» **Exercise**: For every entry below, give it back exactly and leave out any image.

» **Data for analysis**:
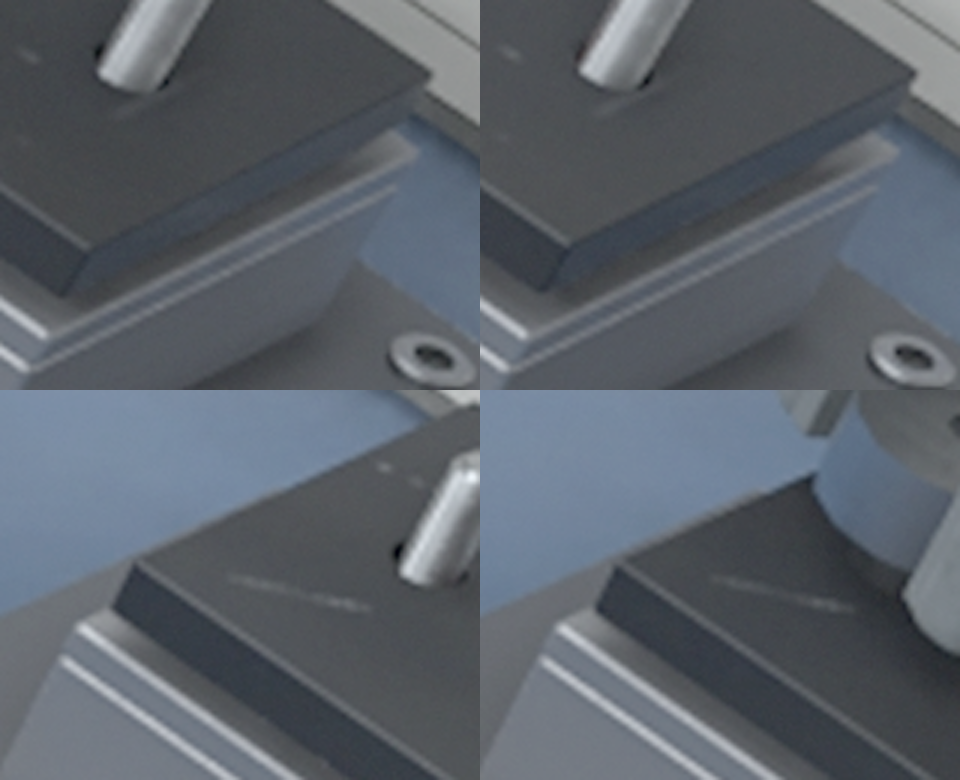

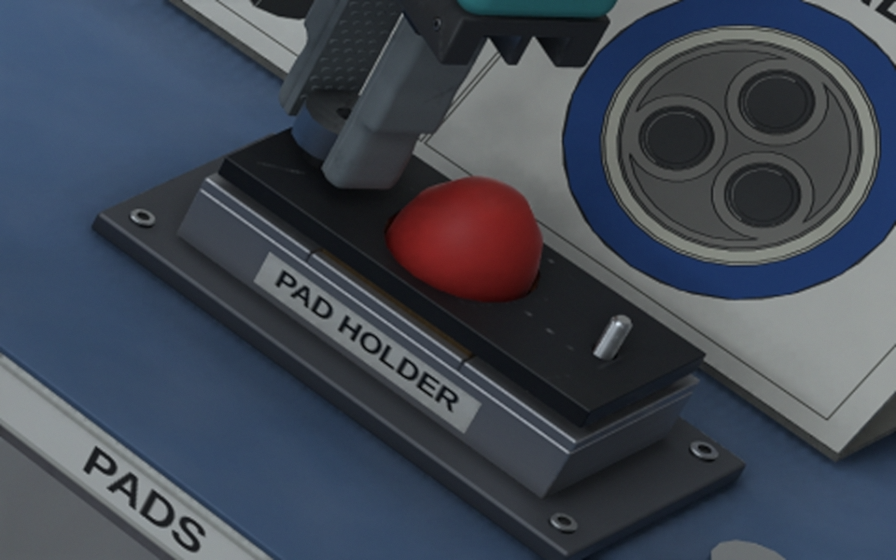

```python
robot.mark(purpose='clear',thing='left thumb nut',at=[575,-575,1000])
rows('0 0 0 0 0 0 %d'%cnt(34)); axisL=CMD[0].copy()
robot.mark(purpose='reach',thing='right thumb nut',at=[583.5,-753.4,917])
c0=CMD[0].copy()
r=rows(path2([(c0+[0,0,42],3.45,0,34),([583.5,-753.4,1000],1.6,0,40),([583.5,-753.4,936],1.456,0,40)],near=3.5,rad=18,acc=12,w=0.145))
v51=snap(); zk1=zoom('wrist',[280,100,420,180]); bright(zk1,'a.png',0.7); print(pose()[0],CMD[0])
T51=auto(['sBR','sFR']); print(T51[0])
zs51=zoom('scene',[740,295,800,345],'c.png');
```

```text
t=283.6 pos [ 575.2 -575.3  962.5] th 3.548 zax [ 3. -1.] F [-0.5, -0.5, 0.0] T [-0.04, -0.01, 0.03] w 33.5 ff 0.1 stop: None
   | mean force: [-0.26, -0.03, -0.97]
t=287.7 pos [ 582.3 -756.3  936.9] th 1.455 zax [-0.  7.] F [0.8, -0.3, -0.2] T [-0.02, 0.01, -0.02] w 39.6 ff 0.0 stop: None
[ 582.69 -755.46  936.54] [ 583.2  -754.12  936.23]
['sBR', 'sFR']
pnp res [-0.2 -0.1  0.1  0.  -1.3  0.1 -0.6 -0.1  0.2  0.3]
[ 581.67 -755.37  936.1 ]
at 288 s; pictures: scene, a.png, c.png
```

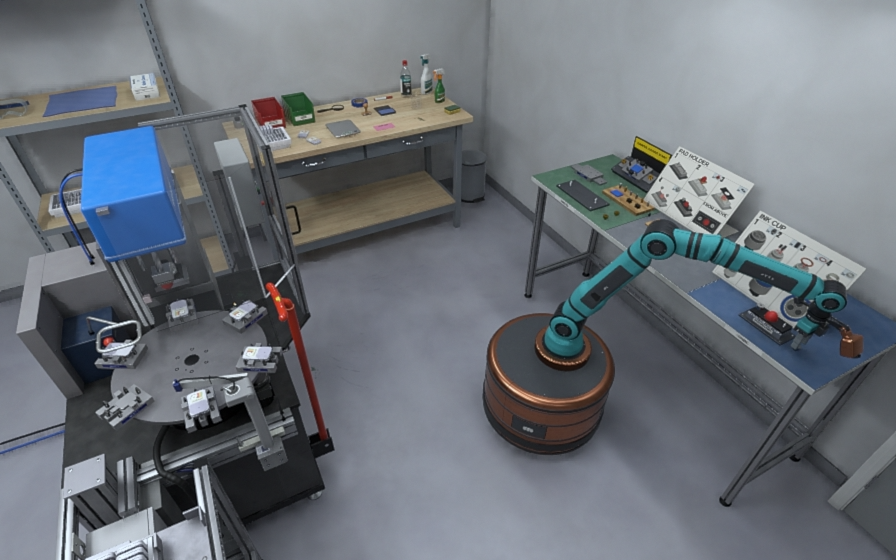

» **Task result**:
```python
robot.mark(purpose='clear',thing='left thumb nut',at=[575,-575,1000])
rows('0 0 0 0 0 0 %d'%cnt(34)); axisL=CMD[0].copy()
robot.mark(purpose='reach',thing='right thumb nut',at=[583.5,-753.4,917])
c0=CMD[0].copy()
r=rows(path2([(c0+[0,0,42],3.45,0,34),([583.5,-753.4,1000],1.6,0,40),([583.5,-753.4,936],1.456,0,40)],near=3.5,rad=18,acc=12,w=0.145))
v51=snap(); zk1=zoom('wrist',[280,100,420,180]); bright(zk1,'a.png',0.7); print(pose()[0],CMD[0])
T51=auto(['sBR','sFR']); print(T51[0])
zs51=zoom('scene',[740,295,800,345],'c.png');
```

```text
t=283.6 pos [ 575.2 -575.3  962.5] th 3.548 zax [ 3. -1.] F [-0.5, -0.5, 0.0] T [-0.04, -0.01, 0.03] w 33.5 ff 0.1 stop: None
   | mean force: [-0.26, -0.03, -0.97]
t=287.7 pos [ 582.3 -756.3  936.9] th 1.455 zax [-0.  7.] F [0.8, -0.3, -0.2] T [-0.02, 0.01, -0.02] w 39.6 ff 0.0 stop: None
[ 582.69 -755.46  936.54] [ 583.2  -754.12  936.23]
['sBR', 'sFR']
pnp res [-0.2 -0.1  0.1  0.  -1.3  0.1 -0.6 -0.1  0.2  0.3]
[ 581.67 -755.37  936.1 ]
at 288 s; pictures: scene, a.png, c.png
```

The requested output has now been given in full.